Радищев
Шрифт:
Шепотки побежали по лагерю.
— Донской, бают, ихний казак, хорунжим в прусской кампании хаживал!
— От своих харю воротит, чтобы вдругорядь не обознали. Ему некий с валу уж выкрикнул.
Новые сподвижники еще пуще смутились, когда один по одному донцы принялись покидать лагерь, и в стане Пугачева не осталось вскорости ни одного. За донцами отставать пошли и другие. Оставшиеся собирались кучками то тут, то там и тайком почитывали занесенную в лагерь правительственную столичную публикацию:
«Ее императорского
В бумаге давалось точное обозначение «злодея, именующего себя здравствующим императором Петром Третьим».
«…он есть бежавший со службы донской казак.
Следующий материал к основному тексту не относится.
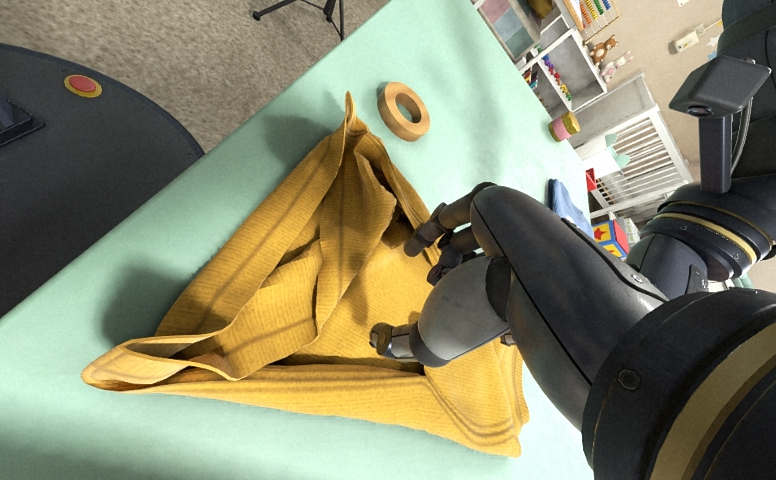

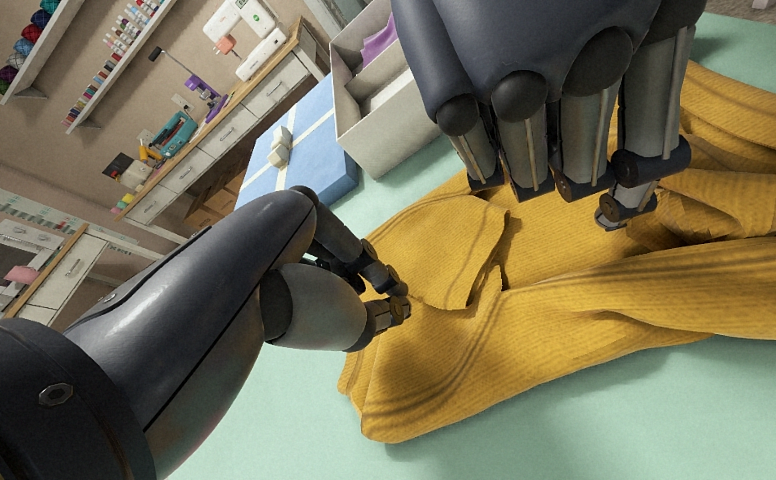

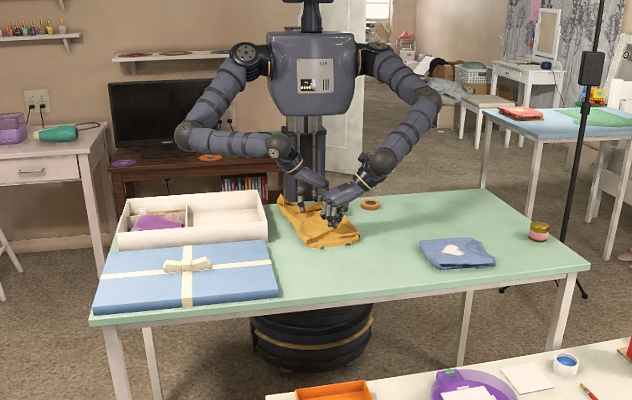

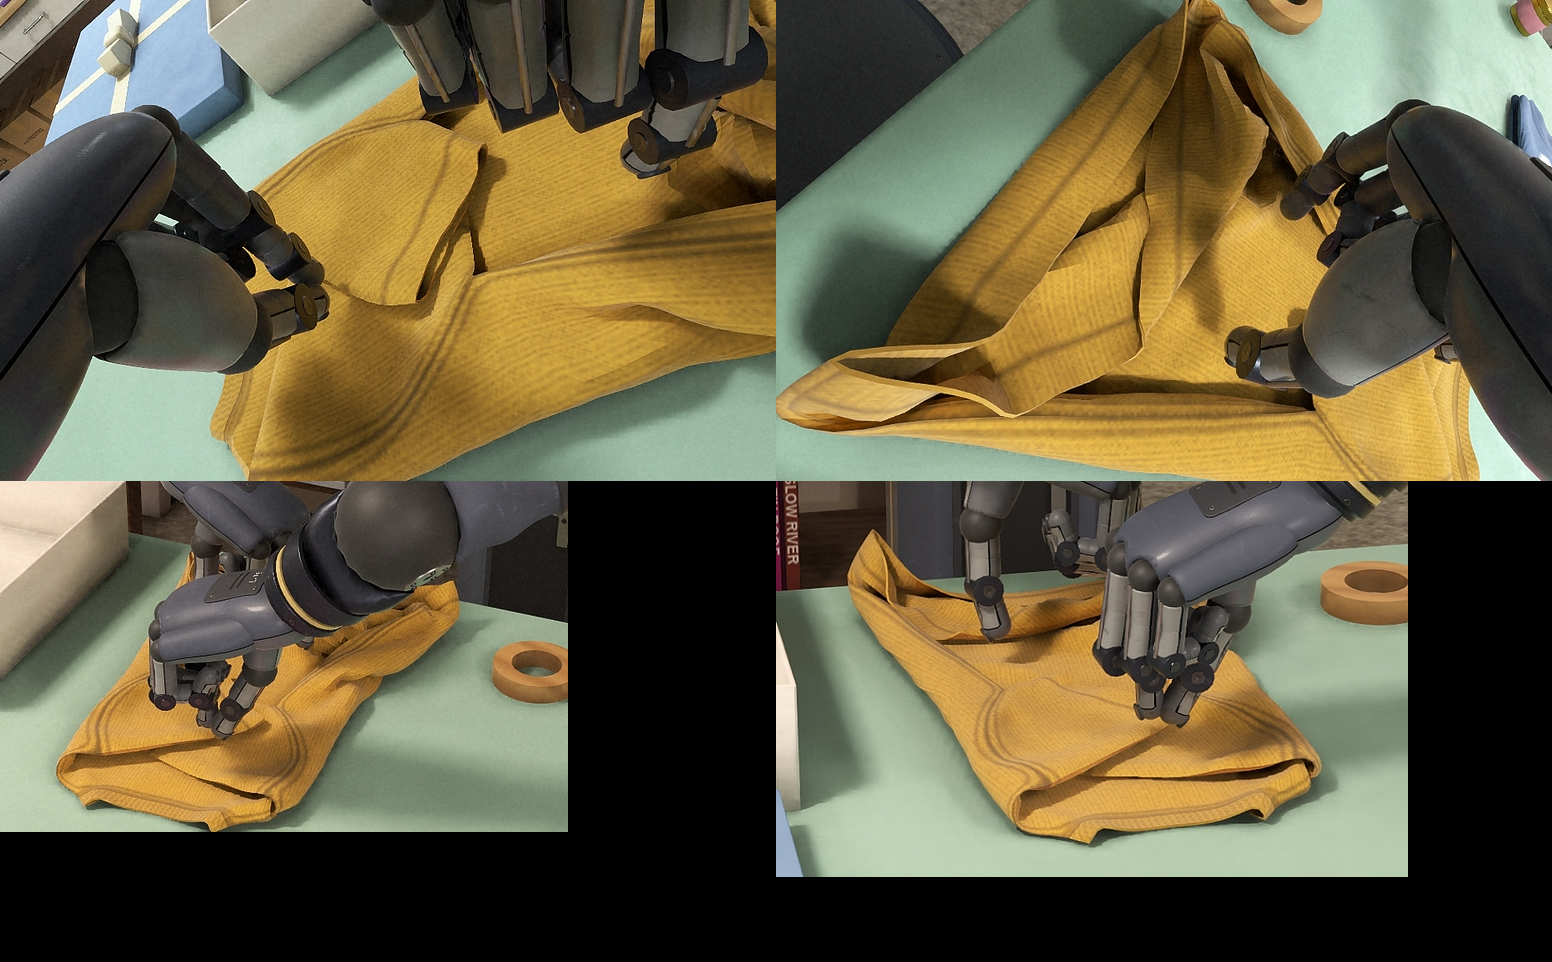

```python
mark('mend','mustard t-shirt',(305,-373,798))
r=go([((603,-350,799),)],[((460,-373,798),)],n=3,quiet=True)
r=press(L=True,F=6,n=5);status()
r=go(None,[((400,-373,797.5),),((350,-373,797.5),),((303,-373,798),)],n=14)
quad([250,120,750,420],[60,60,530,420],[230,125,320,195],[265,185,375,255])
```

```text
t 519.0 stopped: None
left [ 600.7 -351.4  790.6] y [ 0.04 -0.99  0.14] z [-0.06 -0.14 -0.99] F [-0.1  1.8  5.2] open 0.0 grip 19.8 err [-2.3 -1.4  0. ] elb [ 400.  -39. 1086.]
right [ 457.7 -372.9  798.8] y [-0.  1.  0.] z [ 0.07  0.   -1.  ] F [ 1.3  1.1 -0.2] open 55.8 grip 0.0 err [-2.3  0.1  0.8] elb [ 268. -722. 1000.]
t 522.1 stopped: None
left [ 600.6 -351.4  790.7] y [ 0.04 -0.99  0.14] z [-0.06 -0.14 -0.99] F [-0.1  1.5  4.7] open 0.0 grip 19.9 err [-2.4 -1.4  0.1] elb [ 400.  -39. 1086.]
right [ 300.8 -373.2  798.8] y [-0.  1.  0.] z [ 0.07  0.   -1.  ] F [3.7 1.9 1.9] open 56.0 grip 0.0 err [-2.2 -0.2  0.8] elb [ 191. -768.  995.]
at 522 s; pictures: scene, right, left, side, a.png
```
Знают его все донские казаки, ибо он служил с ними в Польше в начале турецкой войны, ныне прекратившейся. Женат он на казачьей дочери».
Приказал Надёжа секретарю своему написать казакам войска донского грамоту позазывней да поуветливей. К их земле подходили…
Секретарь Пугачева Иван Трофимов, склонив набок голову, прищуря один глаз, выводил посланье: «Вы уже довольно и обстоятельно знаете, что под скипетр и корону нашу почти уже вся Россия добропорядочным образом прежней своей присяги склонилась».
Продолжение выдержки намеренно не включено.